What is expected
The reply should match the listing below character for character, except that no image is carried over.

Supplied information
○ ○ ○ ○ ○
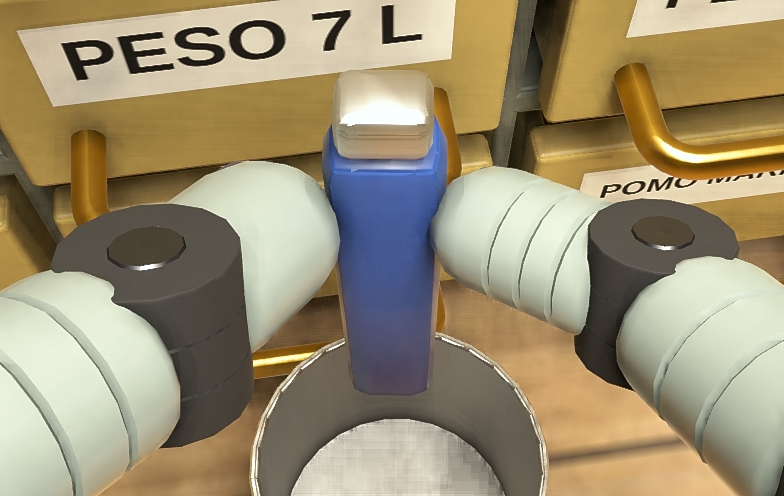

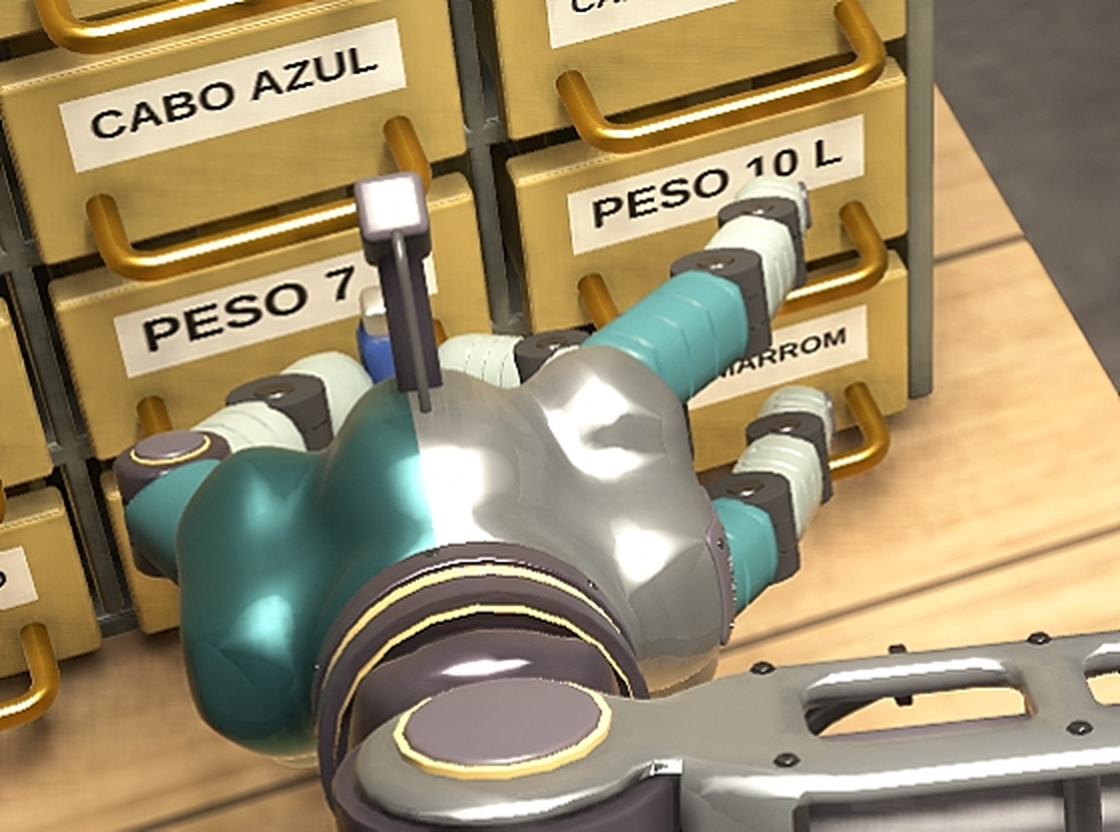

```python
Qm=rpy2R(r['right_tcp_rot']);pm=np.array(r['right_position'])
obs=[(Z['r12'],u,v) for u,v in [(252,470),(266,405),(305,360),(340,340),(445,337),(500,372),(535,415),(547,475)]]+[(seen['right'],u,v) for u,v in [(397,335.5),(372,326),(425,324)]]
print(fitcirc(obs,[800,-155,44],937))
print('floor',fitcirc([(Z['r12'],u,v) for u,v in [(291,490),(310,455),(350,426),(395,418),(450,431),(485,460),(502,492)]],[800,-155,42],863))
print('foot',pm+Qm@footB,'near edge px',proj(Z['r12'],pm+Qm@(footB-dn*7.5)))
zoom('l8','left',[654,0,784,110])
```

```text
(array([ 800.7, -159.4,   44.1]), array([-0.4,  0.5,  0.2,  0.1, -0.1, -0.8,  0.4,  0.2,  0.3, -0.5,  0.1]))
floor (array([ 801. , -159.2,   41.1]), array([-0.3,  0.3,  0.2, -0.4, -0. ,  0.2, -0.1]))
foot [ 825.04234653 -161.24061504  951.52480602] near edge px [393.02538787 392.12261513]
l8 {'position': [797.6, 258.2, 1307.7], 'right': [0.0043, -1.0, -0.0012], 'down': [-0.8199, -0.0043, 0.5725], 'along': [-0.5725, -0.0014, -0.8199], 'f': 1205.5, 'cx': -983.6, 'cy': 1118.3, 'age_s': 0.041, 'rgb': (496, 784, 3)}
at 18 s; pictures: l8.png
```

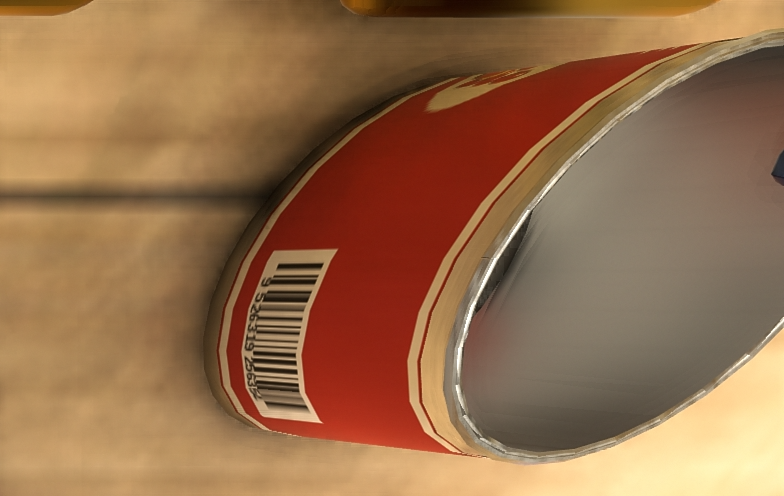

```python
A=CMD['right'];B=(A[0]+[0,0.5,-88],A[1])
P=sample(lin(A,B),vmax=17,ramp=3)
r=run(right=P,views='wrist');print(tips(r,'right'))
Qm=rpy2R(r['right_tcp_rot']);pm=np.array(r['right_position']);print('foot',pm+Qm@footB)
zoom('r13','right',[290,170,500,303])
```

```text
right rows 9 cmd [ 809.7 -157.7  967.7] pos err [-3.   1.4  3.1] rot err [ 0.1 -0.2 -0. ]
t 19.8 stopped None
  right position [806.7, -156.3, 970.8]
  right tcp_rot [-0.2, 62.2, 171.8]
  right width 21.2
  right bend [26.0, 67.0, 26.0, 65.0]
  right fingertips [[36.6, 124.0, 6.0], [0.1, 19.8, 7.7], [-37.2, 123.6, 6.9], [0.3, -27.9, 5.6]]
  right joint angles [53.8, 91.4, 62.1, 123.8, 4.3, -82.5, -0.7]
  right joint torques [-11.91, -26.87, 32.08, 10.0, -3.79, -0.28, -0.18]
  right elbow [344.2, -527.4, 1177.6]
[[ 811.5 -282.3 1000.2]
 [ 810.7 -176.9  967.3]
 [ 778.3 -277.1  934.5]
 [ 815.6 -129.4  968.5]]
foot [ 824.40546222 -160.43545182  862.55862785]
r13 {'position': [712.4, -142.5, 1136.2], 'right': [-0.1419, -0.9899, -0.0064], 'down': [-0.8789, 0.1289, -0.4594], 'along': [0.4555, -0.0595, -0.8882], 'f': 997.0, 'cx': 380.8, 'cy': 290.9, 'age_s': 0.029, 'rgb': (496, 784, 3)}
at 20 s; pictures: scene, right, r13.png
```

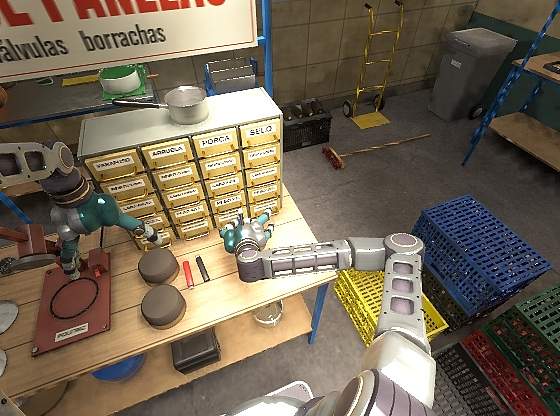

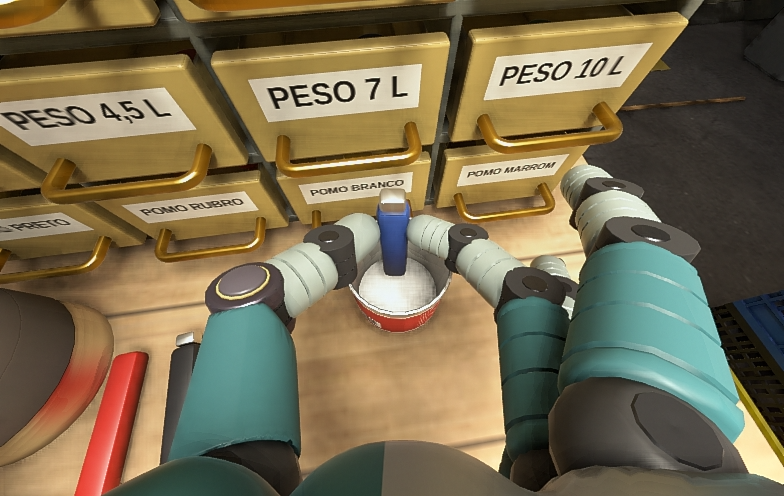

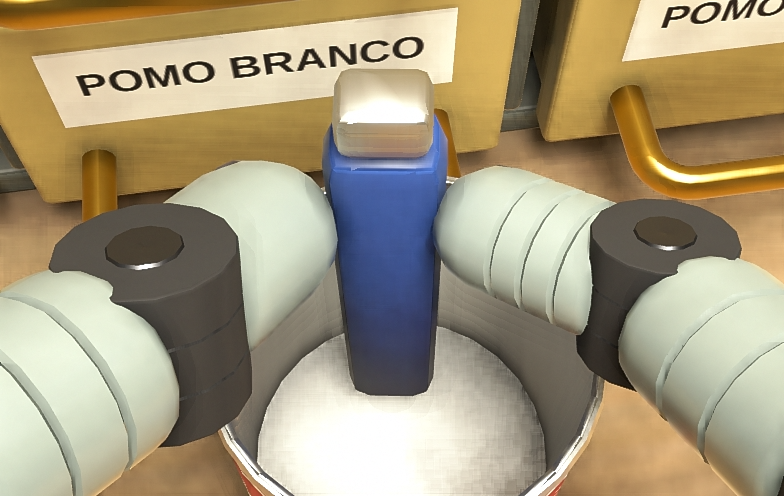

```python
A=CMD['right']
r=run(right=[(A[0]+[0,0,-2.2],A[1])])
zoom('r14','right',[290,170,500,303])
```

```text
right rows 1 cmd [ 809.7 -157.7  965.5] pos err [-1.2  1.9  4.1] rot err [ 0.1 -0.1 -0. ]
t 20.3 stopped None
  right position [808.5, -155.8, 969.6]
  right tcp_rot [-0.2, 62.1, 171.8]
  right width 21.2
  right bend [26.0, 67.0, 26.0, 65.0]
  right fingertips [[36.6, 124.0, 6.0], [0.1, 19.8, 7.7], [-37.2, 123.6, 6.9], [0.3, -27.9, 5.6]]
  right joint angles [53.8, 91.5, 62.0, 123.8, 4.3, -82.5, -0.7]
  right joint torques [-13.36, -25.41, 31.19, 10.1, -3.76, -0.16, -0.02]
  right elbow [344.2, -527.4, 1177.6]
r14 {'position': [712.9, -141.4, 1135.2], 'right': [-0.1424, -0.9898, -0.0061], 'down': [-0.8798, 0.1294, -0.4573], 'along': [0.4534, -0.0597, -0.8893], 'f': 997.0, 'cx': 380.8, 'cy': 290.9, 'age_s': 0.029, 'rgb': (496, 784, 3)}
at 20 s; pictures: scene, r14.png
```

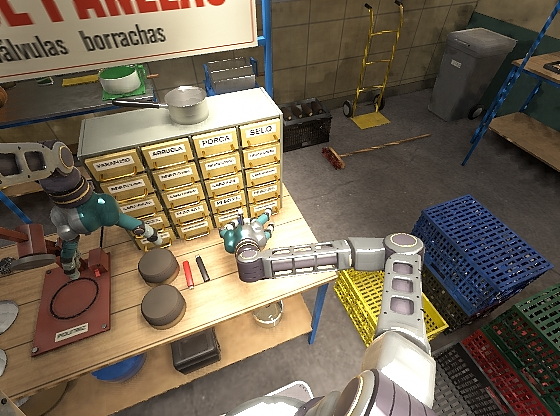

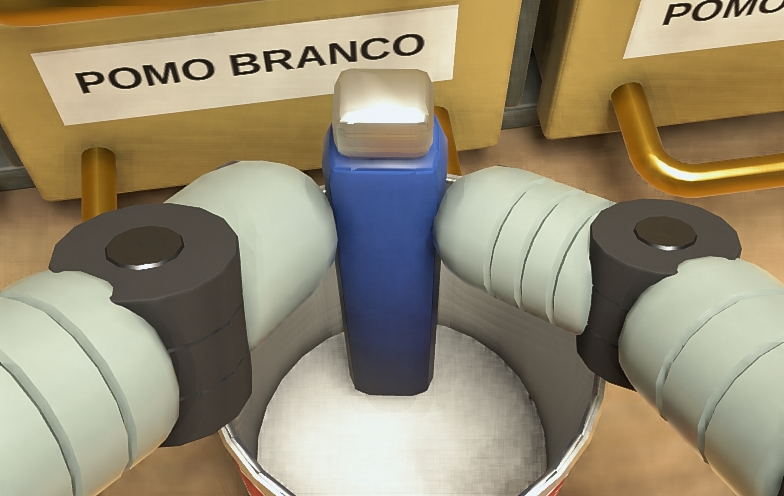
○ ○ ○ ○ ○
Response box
```python
Qm=rpy2R(r['right_tcp_rot']);pm=np.array(r['right_position'])
obs=[(Z['r12'],u,v) for u,v in [(252,470),(266,405),(305,360),(340,340),(445,337),(500,372),(535,415),(547,475)]]+[(seen['right'],u,v) for u,v in [(397,335.5),(372,326),(425,324)]]
print(fitcirc(obs,[800,-155,44],937))
print('floor',fitcirc([(Z['r12'],u,v) for u,v in [(291,490),(310,455),(350,426),(395,418),(450,431),(485,460),(502,492)]],[800,-155,42],863))
print('foot',pm+Qm@footB,'near edge px',proj(Z['r12'],pm+Qm@(footB-dn*7.5)))
zoom('l8','left',[654,0,784,110])
```

```text
(array([ 800.7, -159.4,   44.1]), array([-0.4,  0.5,  0.2,  0.1, -0.1, -0.8,  0.4,  0.2,  0.3, -0.5,  0.1]))
floor (array([ 801. , -159.2,   41.1]), array([-0.3,  0.3,  0.2, -0.4, -0. ,  0.2, -0.1]))
foot [ 825.04234653 -161.24061504  951.52480602] near edge px [393.02538787 392.12261513]
l8 {'position': [797.6, 258.2, 1307.7], 'right': [0.0043, -1.0, -0.0012], 'down': [-0.8199, -0.0043, 0.5725], 'along': [-0.5725, -0.0014, -0.8199], 'f': 1205.5, 'cx': -983.6, 'cy': 1118.3, 'age_s': 0.041, 'rgb': (496, 784, 3)}
at 18 s; pictures: l8.png
```


```python
A=CMD['right'];B=(A[0]+[0,0.5,-88],A[1])
P=sample(lin(A,B),vmax=17,ramp=3)
r=run(right=P,views='wrist');print(tips(r,'right'))
Qm=rpy2R(r['right_tcp_rot']);pm=np.array(r['right_position']);print('foot',pm+Qm@footB)
zoom('r13','right',[290,170,500,303])
```

```text
right rows 9 cmd [ 809.7 -157.7  967.7] pos err [-3.   1.4  3.1] rot err [ 0.1 -0.2 -0. ]
t 19.8 stopped None
  right position [806.7, -156.3, 970.8]
  right tcp_rot [-0.2, 62.2, 171.8]
  right width 21.2
  right bend [26.0, 67.0, 26.0, 65.0]
  right fingertips [[36.6, 124.0, 6.0], [0.1, 19.8, 7.7], [-37.2, 123.6, 6.9], [0.3, -27.9, 5.6]]
  right joint angles [53.8, 91.4, 62.1, 123.8, 4.3, -82.5, -0.7]
  right joint torques [-11.91, -26.87, 32.08, 10.0, -3.79, -0.28, -0.18]
  right elbow [344.2, -527.4, 1177.6]
[[ 811.5 -282.3 1000.2]
 [ 810.7 -176.9  967.3]
 [ 778.3 -277.1  934.5]
 [ 815.6 -129.4  968.5]]
foot [ 824.40546222 -160.43545182  862.55862785]
r13 {'position': [712.4, -142.5, 1136.2], 'right': [-0.1419, -0.9899, -0.0064], 'down': [-0.8789, 0.1289, -0.4594], 'along': [0.4555, -0.0595, -0.8882], 'f': 997.0, 'cx': 380.8, 'cy': 290.9, 'age_s': 0.029, 'rgb': (496, 784, 3)}
at 20 s; pictures: scene, right, r13.png
```




```python
A=CMD['right']
r=run(right=[(A[0]+[0,0,-2.2],A[1])])
zoom('r14','right',[290,170,500,303])
```

```text
right rows 1 cmd [ 809.7 -157.7  965.5] pos err [-1.2  1.9  4.1] rot err [ 0.1 -0.1 -0. ]
t 20.3 stopped None
  right position [808.5, -155.8, 969.6]
  right tcp_rot [-0.2, 62.1, 171.8]
  right width 21.2
  right bend [26.0, 67.0, 26.0, 65.0]
  right fingertips [[36.6, 124.0, 6.0], [0.1, 19.8, 7.7], [-37.2, 123.6, 6.9], [0.3, -27.9, 5.6]]
  right joint angles [53.8, 91.5, 62.0, 123.8, 4.3, -82.5, -0.7]
  right joint torques [-13.36, -25.41, 31.19, 10.1, -3.76, -0.16, -0.02]
  right elbow [344.2, -527.4, 1177.6]
r14 {'position': [712.9, -141.4, 1135.2], 'right': [-0.1424, -0.9898, -0.0061], 'down': [-0.8798, 0.1294, -0.4573], 'along': [0.4534, -0.0597, -0.8893], 'f': 997.0, 'cx': 380.8, 'cy': 290.9, 'age_s': 0.029, 'rgb': (496, 784, 3)}
at 20 s; pictures: scene, r14.png
```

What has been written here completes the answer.